Both Rukmani and Kenny were informed about their status as citizens of colonized and colonized countries. However, even though his mindset was in favor of the Rukmani family, Kenny’s constant efforts alienated him from his wife and children, and he left them in the UK. Although Rukhmani is often unable to protect her family, her tendency to accept allows her to gain inner peace and deep peace from her husband and children. Although the novel does not clearly endorse the views of these two characters, it is equally important that Rukmani’s mindset allows her to live a very difficult life, and as an old woman, with satisfaction rather than Pain to review it. Although ‘One Hundred Years of Solitude’ represents a large number of characters and many communities, loneliness is a characteristic that marks each character in their own way. The males of the Buendía family (especially those called Aureliano) have been repeatedly described as lonely in nature. Although the Aurelians are characterized by solitude, the characters described by Jose Arcadio have also noticed their loneliness, especially when they are with others. Although loneliness is portrayed as a destiny-determined feature, Marquez believes that more lonely characters suffer from the negative influence of the community, forcing its members to do what is expected of them, rather than making them follow their passions more honestly.

The patriarch of the family, Jose Arcadio Buendía, may be the truest example of this imposing sense of community loneliness, because his natural quirks made him an outcast in the community. For example, out of curiosity and natural ambition, he tried to innovate new ways to use the technology Melchiades brought to the city, but the community thought he was crazy about these searches, and they condemned him for spending the rest of his life alone. Tied to a tree in the yard. When Jose Arcadio Buende began to speak nonsense, the citizens discovered that this further demonstrated his madness, but a priest came to visit him and revealed that the man spoke Latin. This shows that Jose Arcadio Buenda is not a madman, but a misunderstood path. When Jose Arcadio Buende (Jose Arcadio Buendía) was invited to return home at the end of his life, he preferred to return to the tree and be in the bustling house with his family.
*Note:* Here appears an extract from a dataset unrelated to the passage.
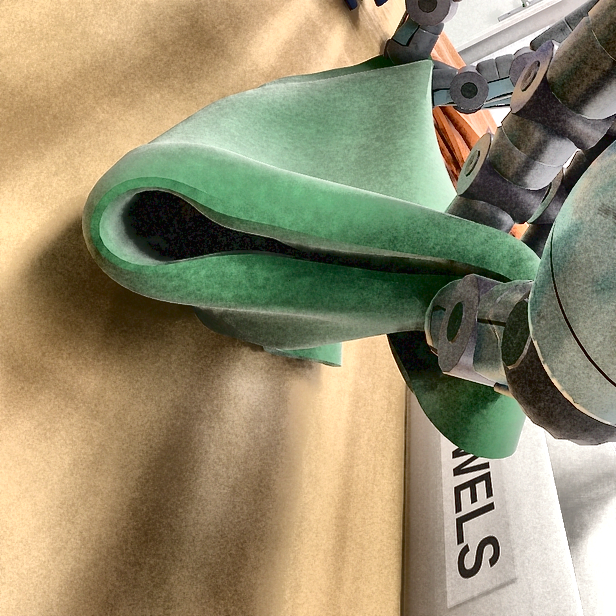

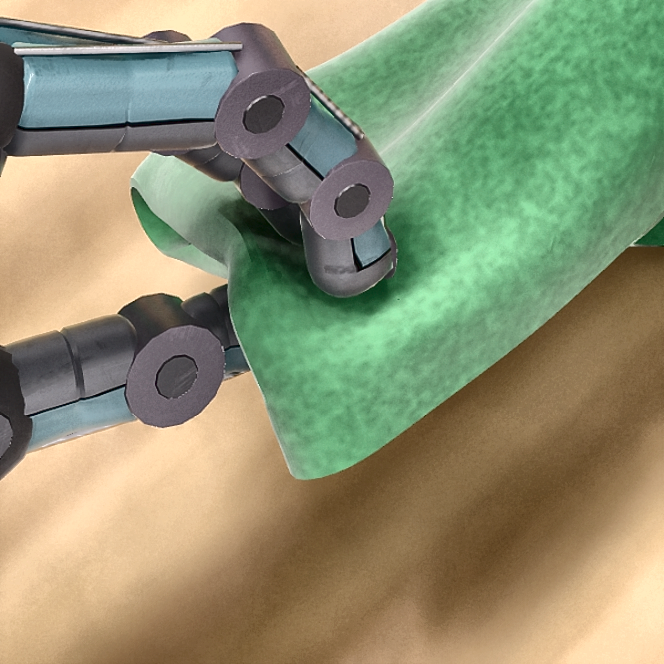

The solitary position is more comfortable for him now. In this way, the community forced the first male in the family to live alone until he insisted on maintaining his loneliness, which set a precedent for the arrival of all males. Although the loneliness of Jose Arcadio Buende seems imposed by the community, the loneliness of other characters seems to be part of his nature. For example, Colonel Aureliano Buende was a lonely person from the beginning, and he was ‘taciturn’ even before he was born. This is appropriate because he was the first baby born in the remote town of Macondo. Despite being a lonely person, Colonel Aureliano Buendia still has a sense of community: he has been fighting for Macondo all his life, but it is in these circumstances that his community abandoned him. Through his various political evolutions, different political parties (that is, communal forms) began to reject him, even violently resist him, and eventually exile him; Despite its historical political and military importance, most of the people of Macondo have forgotten it. Jose Arcadio II, great-grandson of Jose Arcadio Buenda, was also isolated by the knowledge he possessed. When he took the initiative to lead the attack on the Banana Company, he was the only survivor of the battle, and it was amazing when he tried to share what happened during the attack. Although Jose Arcadio II tried to get rid of the loneliness of his predecessor by building a community of workers who fight for their rights, after the massacre (and its public denial), he was forced to leave the town because he could not participate in the consensus. that the massacre did not happen.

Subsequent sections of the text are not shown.